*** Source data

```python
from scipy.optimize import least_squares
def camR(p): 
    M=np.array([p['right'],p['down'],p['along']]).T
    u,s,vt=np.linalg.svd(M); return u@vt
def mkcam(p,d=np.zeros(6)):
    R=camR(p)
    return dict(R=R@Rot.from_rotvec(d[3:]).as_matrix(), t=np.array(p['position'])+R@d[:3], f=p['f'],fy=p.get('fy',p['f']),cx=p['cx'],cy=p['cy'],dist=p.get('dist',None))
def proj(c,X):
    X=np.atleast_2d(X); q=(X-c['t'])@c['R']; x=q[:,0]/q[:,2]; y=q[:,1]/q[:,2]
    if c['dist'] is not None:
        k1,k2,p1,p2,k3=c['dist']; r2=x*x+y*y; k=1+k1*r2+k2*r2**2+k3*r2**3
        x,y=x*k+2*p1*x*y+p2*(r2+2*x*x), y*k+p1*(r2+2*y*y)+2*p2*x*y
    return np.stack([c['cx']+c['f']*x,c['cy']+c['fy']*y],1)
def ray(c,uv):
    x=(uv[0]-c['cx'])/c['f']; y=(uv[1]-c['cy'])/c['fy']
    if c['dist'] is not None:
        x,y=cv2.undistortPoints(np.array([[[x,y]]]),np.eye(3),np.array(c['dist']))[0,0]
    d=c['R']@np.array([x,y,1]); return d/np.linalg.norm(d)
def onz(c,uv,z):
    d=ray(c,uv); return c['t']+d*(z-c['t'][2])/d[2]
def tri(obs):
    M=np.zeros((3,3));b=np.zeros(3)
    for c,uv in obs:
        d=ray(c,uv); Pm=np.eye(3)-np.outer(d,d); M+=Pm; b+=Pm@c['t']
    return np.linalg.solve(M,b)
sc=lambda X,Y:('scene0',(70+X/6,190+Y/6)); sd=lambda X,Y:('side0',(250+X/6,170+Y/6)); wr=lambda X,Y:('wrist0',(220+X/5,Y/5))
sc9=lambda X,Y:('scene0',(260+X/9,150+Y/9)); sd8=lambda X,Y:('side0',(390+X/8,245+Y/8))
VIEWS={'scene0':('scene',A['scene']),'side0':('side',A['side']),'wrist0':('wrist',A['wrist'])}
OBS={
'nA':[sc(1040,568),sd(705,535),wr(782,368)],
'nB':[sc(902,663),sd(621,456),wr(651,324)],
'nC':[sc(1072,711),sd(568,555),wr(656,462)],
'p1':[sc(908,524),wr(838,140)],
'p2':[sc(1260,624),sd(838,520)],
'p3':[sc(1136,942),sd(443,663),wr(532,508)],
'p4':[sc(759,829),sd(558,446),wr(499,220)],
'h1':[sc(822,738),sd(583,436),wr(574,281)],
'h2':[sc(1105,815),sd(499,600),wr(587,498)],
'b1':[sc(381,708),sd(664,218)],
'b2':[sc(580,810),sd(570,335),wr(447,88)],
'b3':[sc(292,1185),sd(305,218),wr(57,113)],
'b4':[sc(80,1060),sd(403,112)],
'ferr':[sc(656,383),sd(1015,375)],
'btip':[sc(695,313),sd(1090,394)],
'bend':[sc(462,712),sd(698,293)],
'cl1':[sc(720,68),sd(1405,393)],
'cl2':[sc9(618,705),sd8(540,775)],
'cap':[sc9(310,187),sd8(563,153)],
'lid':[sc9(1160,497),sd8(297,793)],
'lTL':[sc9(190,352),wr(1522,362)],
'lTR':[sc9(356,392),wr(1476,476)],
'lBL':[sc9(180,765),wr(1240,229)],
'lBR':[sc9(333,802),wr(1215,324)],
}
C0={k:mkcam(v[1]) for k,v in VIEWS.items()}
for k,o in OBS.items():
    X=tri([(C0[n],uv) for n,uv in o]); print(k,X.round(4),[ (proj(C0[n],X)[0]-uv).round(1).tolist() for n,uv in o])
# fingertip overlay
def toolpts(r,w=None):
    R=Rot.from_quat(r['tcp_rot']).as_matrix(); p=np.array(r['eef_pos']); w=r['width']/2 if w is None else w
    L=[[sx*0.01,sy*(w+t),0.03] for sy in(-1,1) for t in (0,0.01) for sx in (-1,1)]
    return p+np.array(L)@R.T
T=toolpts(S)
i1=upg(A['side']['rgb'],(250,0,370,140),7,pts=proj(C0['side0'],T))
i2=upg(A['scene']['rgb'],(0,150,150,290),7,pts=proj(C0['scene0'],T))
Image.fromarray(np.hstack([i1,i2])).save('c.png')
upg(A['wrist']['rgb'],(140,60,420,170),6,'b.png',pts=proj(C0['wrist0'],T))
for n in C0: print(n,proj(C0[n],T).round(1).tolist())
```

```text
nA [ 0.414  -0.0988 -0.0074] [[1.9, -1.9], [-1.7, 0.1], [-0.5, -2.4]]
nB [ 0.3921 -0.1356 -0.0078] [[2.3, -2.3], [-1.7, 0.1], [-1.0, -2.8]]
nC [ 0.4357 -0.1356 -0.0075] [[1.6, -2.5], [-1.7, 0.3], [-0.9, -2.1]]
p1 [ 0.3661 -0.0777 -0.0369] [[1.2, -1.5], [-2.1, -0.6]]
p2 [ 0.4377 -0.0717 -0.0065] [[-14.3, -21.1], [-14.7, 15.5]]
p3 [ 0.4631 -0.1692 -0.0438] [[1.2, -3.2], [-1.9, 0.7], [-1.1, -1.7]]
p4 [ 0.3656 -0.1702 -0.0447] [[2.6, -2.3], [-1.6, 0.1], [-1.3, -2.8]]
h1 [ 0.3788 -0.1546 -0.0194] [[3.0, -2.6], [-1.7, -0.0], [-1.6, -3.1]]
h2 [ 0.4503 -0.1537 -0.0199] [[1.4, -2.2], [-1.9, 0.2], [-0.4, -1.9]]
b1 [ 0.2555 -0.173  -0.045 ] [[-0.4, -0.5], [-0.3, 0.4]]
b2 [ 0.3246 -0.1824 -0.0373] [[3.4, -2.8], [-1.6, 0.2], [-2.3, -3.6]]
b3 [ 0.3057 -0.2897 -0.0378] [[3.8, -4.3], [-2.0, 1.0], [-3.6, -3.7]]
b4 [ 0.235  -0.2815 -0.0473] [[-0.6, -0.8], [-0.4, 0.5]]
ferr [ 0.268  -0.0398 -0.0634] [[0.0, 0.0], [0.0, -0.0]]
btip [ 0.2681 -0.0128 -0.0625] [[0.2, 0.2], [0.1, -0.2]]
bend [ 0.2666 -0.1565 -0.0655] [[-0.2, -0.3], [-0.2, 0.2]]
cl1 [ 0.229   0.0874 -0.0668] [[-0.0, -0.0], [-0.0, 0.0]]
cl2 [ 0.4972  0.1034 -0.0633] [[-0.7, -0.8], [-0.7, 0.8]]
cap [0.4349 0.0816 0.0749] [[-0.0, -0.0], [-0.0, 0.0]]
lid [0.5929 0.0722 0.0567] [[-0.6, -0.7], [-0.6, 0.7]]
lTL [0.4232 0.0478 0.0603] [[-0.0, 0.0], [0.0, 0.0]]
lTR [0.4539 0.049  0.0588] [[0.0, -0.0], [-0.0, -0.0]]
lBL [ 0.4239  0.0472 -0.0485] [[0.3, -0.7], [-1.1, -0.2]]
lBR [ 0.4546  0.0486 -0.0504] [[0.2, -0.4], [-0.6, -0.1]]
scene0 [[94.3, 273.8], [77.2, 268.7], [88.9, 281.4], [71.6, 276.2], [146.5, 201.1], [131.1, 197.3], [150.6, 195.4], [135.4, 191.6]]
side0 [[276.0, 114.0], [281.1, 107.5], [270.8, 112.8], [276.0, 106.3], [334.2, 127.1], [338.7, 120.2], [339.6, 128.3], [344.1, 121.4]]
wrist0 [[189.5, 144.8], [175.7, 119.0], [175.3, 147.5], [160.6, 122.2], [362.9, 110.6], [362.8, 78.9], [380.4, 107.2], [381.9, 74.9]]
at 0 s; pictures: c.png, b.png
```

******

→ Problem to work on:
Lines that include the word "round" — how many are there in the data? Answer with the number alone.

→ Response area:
2